With approximately 256 million cases and more than 5 million deaths worldwide, the COVID-19 pandemic has challenged scientists and people in the medical field. Researchers are working to find effective vaccines and therapies, as well as understanding the long-term effects of the infection.
While the vaccines have been critical in fighting the pandemic, researchers are still learning how and how well they work. This is especially true for the emergence of new viral variants and the rare side effects of the vaccine, such as allergic reactions, inflammation of the heart (myocarditis) and blood clotting (thrombosis).
Critical questions also remain about the infection itself. About one in four COVID-19 patients have persistent symptoms even after recovering from the virus.

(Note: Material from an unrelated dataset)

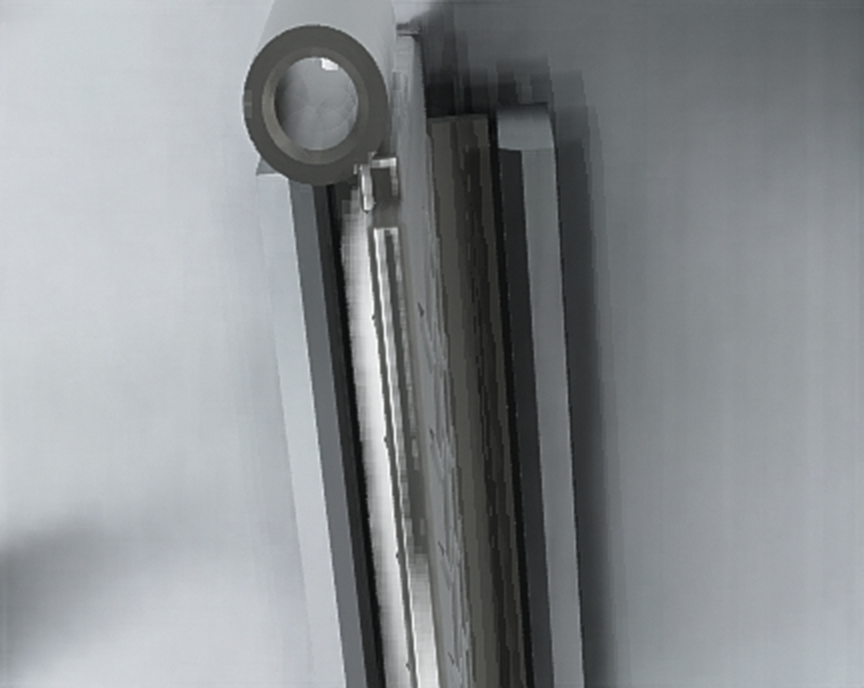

These symptoms, known as ‘prolonged COVID’, and the side effects of the off-target vaccines, are thought to be caused by a patient’s immune response.
In an article published today in The New England Journal of Medicine, UC Davis Vice Chair of Research and Distinguished Professor of Dermatology and Internal Medicine William Murphy and Professor of Medicine at Harvard Medical School Dan Longo present a possible explanation for the various immune responses to the virus and vaccines.
Antibodies that mimic the virus
Based on classical immunological concepts, Murphy and Longo suggest that Nobel laureate Niels Jerne’s network hypothesis could provide insights.
Jerne’s hypothesis describes a means for the immune system to regulate antibodies. It describes a cascade in which the immune system initially launches protective antibody responses against an antigen (such as a virus). These same protective antibodies can later trigger a new antibody response against themselves, causing them to disappear over time.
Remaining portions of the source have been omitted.